This page explains what soundscript means by “sound,” in plain English.

In plain English, “sound” means checked code is not allowed to pretend something is safe when the runtime has not actually proved it.

soundscript is not trying to prove “all of TypeScript is sound.” It creates a smaller contract for .sts files inside the existing JS/TS ecosystem.

The core claim

When code is authored in .sts, the goal is a soundly typed language. If a codebase is fully soundscript and the checker accepts an unsound program, that is a bug in soundscript.

In practice that means .sts removes whole families of type-system shortcuts that TypeScript still allows:

  • any
  • unchecked assertions
  • non-null assertions
  • truthiness-based control flow
  • implicit trust of foreign imports
  • arbitrary thrown values

That does not mean the module becomes independent from JavaScript reality. It means the checked surface is smaller, stricter, and explicit about where trust enters the system.
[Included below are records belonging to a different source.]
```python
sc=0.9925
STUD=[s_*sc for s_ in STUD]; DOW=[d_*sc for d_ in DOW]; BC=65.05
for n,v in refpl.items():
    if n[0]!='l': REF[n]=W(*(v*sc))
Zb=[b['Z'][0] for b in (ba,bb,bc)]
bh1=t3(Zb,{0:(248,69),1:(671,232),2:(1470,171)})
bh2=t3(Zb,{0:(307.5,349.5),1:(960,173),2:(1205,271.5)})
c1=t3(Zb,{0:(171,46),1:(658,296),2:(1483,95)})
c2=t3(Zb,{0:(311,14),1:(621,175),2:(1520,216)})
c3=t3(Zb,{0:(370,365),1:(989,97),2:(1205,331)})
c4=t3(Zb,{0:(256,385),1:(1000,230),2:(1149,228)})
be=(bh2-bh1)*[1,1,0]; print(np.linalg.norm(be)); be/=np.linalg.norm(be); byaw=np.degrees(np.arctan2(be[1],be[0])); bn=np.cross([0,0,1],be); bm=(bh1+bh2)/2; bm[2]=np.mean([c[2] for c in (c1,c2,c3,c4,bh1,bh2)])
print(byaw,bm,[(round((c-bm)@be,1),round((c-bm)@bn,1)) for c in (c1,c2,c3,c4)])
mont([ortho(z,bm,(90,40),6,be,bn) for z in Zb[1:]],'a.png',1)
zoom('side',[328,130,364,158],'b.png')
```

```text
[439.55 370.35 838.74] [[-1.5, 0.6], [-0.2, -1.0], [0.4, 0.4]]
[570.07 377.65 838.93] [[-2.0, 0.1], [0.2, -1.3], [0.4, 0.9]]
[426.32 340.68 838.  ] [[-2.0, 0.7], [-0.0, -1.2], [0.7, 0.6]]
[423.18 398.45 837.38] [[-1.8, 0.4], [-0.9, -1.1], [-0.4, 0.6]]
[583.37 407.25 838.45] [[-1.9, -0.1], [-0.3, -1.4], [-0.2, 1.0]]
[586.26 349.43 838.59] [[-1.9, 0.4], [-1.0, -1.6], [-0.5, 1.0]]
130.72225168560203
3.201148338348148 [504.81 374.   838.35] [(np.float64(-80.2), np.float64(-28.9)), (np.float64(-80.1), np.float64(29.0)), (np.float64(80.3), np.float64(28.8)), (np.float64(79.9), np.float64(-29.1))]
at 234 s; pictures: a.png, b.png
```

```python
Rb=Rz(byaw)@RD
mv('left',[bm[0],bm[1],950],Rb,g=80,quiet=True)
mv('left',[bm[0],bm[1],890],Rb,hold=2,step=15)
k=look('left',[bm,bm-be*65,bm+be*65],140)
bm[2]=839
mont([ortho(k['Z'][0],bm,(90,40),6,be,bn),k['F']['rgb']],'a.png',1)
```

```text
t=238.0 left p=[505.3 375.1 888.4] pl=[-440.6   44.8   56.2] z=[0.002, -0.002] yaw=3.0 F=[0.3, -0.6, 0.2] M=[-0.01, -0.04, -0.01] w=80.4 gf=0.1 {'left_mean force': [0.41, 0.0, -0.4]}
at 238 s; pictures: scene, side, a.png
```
This is not a “safer if you are lucky” claim. In a codebase that stays fully inside .sts, soundness is the goal. If that goal fails, the language is wrong, not the user.

Why .sts exists

soundscript uses a second file type because it is trying to solve two problems at once:

  1. give authors stronger guarantees where they want them
  2. avoid forcing a whole-repo rewrite to get those guarantees

That split keeps the adoption story clear in code review:

  • .ts means ordinary TypeScript rules
  • .sts means stricter checked rules

Boundaries are part of the model

If an .sts file imports regular TypeScript or JavaScript, the source must say so:

// #[interop]
import { readConfig } from "./legacy.ts";

That annotation is not decorative. It does real work:

  • checked local code is stricter
  • foreign code is still usable
  • the boundary to unchecked code is visible instead of implicit

Validation replaces escape hatches

In plain TypeScript, it is common to use as or ! when a developer believes a value is safe.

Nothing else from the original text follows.